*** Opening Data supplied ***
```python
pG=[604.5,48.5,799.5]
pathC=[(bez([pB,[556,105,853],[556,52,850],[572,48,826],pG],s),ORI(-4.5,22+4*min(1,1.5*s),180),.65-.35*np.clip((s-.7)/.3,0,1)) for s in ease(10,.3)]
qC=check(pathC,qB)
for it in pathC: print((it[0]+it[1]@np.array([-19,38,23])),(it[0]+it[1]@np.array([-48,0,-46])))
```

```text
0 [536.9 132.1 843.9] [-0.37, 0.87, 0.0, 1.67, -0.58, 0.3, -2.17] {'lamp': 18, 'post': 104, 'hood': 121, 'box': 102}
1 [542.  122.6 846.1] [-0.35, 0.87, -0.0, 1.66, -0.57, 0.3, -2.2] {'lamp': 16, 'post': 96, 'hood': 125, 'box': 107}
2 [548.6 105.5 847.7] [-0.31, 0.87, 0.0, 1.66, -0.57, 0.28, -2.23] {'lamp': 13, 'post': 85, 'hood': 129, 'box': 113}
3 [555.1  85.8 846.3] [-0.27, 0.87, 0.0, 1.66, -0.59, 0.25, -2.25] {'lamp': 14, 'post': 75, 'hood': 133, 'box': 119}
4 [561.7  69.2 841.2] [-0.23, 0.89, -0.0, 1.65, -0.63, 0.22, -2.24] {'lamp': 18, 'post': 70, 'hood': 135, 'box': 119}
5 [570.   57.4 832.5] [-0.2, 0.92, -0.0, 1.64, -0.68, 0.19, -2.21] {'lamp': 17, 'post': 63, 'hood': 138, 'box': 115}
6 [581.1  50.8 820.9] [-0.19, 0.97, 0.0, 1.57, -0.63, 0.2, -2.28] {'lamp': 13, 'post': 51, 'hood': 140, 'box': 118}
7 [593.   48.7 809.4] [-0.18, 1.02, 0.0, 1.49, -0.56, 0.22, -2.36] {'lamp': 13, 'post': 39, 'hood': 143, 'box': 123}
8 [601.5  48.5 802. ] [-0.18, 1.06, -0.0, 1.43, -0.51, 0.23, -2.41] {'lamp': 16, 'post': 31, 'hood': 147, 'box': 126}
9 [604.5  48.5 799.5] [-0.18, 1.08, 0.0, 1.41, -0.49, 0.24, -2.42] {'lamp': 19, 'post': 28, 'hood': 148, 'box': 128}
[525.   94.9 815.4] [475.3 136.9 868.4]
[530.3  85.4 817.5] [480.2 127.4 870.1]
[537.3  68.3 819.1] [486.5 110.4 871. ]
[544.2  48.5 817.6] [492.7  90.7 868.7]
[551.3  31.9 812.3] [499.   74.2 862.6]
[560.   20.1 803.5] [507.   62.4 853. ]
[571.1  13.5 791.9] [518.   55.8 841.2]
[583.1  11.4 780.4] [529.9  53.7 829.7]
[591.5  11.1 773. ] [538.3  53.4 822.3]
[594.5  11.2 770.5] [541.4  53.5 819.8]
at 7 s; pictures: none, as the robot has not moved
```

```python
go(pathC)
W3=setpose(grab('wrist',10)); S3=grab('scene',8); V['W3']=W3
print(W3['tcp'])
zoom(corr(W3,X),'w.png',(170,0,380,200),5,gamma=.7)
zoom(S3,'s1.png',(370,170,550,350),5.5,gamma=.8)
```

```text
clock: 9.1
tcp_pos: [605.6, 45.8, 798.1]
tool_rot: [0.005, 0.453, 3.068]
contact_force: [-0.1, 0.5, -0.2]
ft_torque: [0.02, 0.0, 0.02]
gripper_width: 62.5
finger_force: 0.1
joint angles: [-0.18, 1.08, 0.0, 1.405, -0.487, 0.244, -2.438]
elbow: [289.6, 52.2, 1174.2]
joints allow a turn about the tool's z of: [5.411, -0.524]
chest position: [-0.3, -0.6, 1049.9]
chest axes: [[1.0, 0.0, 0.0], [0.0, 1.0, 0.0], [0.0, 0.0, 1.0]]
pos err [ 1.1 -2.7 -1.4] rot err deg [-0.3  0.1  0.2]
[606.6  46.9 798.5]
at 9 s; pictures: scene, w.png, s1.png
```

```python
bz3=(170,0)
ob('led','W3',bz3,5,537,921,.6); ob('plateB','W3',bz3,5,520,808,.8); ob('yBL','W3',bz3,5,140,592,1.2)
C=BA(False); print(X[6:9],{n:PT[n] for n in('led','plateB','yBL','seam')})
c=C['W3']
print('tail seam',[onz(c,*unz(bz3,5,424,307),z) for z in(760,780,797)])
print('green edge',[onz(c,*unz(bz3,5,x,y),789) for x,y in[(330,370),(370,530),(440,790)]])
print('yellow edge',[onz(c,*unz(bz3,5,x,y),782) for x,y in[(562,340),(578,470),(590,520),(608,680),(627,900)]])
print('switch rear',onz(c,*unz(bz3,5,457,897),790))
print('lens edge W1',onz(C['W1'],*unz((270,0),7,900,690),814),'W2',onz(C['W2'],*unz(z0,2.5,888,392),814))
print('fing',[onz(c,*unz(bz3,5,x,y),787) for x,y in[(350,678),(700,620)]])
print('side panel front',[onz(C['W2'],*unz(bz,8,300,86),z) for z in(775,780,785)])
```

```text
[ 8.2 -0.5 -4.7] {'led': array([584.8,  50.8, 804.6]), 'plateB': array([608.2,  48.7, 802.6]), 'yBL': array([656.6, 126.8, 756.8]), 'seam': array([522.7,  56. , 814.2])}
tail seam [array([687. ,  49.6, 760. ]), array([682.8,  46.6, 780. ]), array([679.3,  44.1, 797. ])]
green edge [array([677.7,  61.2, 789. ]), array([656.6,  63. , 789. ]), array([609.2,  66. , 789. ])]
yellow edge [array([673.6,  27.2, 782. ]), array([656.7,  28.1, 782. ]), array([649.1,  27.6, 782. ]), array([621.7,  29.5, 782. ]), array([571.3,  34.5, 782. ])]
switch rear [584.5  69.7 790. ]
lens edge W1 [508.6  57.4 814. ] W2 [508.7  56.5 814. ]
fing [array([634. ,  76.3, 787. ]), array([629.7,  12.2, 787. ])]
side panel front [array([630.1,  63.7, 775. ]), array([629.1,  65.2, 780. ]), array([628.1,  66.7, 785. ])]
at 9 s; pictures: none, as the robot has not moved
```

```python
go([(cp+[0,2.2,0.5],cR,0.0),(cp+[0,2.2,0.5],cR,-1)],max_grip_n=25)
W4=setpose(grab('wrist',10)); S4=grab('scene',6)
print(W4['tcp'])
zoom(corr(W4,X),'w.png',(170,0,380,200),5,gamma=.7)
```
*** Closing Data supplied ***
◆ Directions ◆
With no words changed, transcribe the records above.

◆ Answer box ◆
```python
pG=[604.5,48.5,799.5]
pathC=[(bez([pB,[556,105,853],[556,52,850],[572,48,826],pG],s),ORI(-4.5,22+4*min(1,1.5*s),180),.65-.35*np.clip((s-.7)/.3,0,1)) for s in ease(10,.3)]
qC=check(pathC,qB)
for it in pathC: print((it[0]+it[1]@np.array([-19,38,23])),(it[0]+it[1]@np.array([-48,0,-46])))
```

```text
0 [536.9 132.1 843.9] [-0.37, 0.87, 0.0, 1.67, -0.58, 0.3, -2.17] {'lamp': 18, 'post': 104, 'hood': 121, 'box': 102}
1 [542.  122.6 846.1] [-0.35, 0.87, -0.0, 1.66, -0.57, 0.3, -2.2] {'lamp': 16, 'post': 96, 'hood': 125, 'box': 107}
2 [548.6 105.5 847.7] [-0.31, 0.87, 0.0, 1.66, -0.57, 0.28, -2.23] {'lamp': 13, 'post': 85, 'hood': 129, 'box': 113}
3 [555.1  85.8 846.3] [-0.27, 0.87, 0.0, 1.66, -0.59, 0.25, -2.25] {'lamp': 14, 'post': 75, 'hood': 133, 'box': 119}
4 [561.7  69.2 841.2] [-0.23, 0.89, -0.0, 1.65, -0.63, 0.22, -2.24] {'lamp': 18, 'post': 70, 'hood': 135, 'box': 119}
5 [570.   57.4 832.5] [-0.2, 0.92, -0.0, 1.64, -0.68, 0.19, -2.21] {'lamp': 17, 'post': 63, 'hood': 138, 'box': 115}
6 [581.1  50.8 820.9] [-0.19, 0.97, 0.0, 1.57, -0.63, 0.2, -2.28] {'lamp': 13, 'post': 51, 'hood': 140, 'box': 118}
7 [593.   48.7 809.4] [-0.18, 1.02, 0.0, 1.49, -0.56, 0.22, -2.36] {'lamp': 13, 'post': 39, 'hood': 143, 'box': 123}
8 [601.5  48.5 802. ] [-0.18, 1.06, -0.0, 1.43, -0.51, 0.23, -2.41] {'lamp': 16, 'post': 31, 'hood': 147, 'box': 126}
9 [604.5  48.5 799.5] [-0.18, 1.08, 0.0, 1.41, -0.49, 0.24, -2.42] {'lamp': 19, 'post': 28, 'hood': 148, 'box': 128}
[525.   94.9 815.4] [475.3 136.9 868.4]
[530.3  85.4 817.5] [480.2 127.4 870.1]
[537.3  68.3 819.1] [486.5 110.4 871. ]
[544.2  48.5 817.6] [492.7  90.7 868.7]
[551.3  31.9 812.3] [499.   74.2 862.6]
[560.   20.1 803.5] [507.   62.4 853. ]
[571.1  13.5 791.9] [518.   55.8 841.2]
[583.1  11.4 780.4] [529.9  53.7 829.7]
[591.5  11.1 773. ] [538.3  53.4 822.3]
[594.5  11.2 770.5] [541.4  53.5 819.8]
at 7 s; pictures: none, as the robot has not moved
```

```python
go(pathC)
W3=setpose(grab('wrist',10)); S3=grab('scene',8); V['W3']=W3
print(W3['tcp'])
zoom(corr(W3,X),'w.png',(170,0,380,200),5,gamma=.7)
zoom(S3,'s1.png',(370,170,550,350),5.5,gamma=.8)
```

```text
clock: 9.1
tcp_pos: [605.6, 45.8, 798.1]
tool_rot: [0.005, 0.453, 3.068]
contact_force: [-0.1, 0.5, -0.2]
ft_torque: [0.02, 0.0, 0.02]
gripper_width: 62.5
finger_force: 0.1
joint angles: [-0.18, 1.08, 0.0, 1.405, -0.487, 0.244, -2.438]
elbow: [289.6, 52.2, 1174.2]
joints allow a turn about the tool's z of: [5.411, -0.524]
chest position: [-0.3, -0.6, 1049.9]
chest axes: [[1.0, 0.0, 0.0], [0.0, 1.0, 0.0], [0.0, 0.0, 1.0]]
pos err [ 1.1 -2.7 -1.4] rot err deg [-0.3  0.1  0.2]
[606.6  46.9 798.5]
at 9 s; pictures: scene, w.png, s1.png
```

```python
bz3=(170,0)
ob('led','W3',bz3,5,537,921,.6); ob('plateB','W3',bz3,5,520,808,.8); ob('yBL','W3',bz3,5,140,592,1.2)
C=BA(False); print(X[6:9],{n:PT[n] for n in('led','plateB','yBL','seam')})
c=C['W3']
print('tail seam',[onz(c,*unz(bz3,5,424,307),z) for z in(760,780,797)])
print('green edge',[onz(c,*unz(bz3,5,x,y),789) for x,y in[(330,370),(370,530),(440,790)]])
print('yellow edge',[onz(c,*unz(bz3,5,x,y),782) for x,y in[(562,340),(578,470),(590,520),(608,680),(627,900)]])
print('switch rear',onz(c,*unz(bz3,5,457,897),790))
print('lens edge W1',onz(C['W1'],*unz((270,0),7,900,690),814),'W2',onz(C['W2'],*unz(z0,2.5,888,392),814))
print('fing',[onz(c,*unz(bz3,5,x,y),787) for x,y in[(350,678),(700,620)]])
print('side panel front',[onz(C['W2'],*unz(bz,8,300,86),z) for z in(775,780,785)])
```

```text
[ 8.2 -0.5 -4.7] {'led': array([584.8,  50.8, 804.6]), 'plateB': array([608.2,  48.7, 802.6]), 'yBL': array([656.6, 126.8, 756.8]), 'seam': array([522.7,  56. , 814.2])}
tail seam [array([687. ,  49.6, 760. ]), array([682.8,  46.6, 780. ]), array([679.3,  44.1, 797. ])]
green edge [array([677.7,  61.2, 789. ]), array([656.6,  63. , 789. ]), array([609.2,  66. , 789. ])]
yellow edge [array([673.6,  27.2, 782. ]), array([656.7,  28.1, 782. ]), array([649.1,  27.6, 782. ]), array([621.7,  29.5, 782. ]), array([571.3,  34.5, 782. ])]
switch rear [584.5  69.7 790. ]
lens edge W1 [508.6  57.4 814. ] W2 [508.7  56.5 814. ]
fing [array([634. ,  76.3, 787. ]), array([629.7,  12.2, 787. ])]
side panel front [array([630.1,  63.7, 775. ]), array([629.1,  65.2, 780. ]), array([628.1,  66.7, 785. ])]
at 9 s; pictures: none, as the robot has not moved
```

```python
go([(cp+[0,2.2,0.5],cR,0.0),(cp+[0,2.2,0.5],cR,-1)],max_grip_n=25)
W4=setpose(grab('wrist',10)); S4=grab('scene',6)
print(W4['tcp'])
zoom(corr(W4,X),'w.png',(170,0,380,200),5,gamma=.7)
```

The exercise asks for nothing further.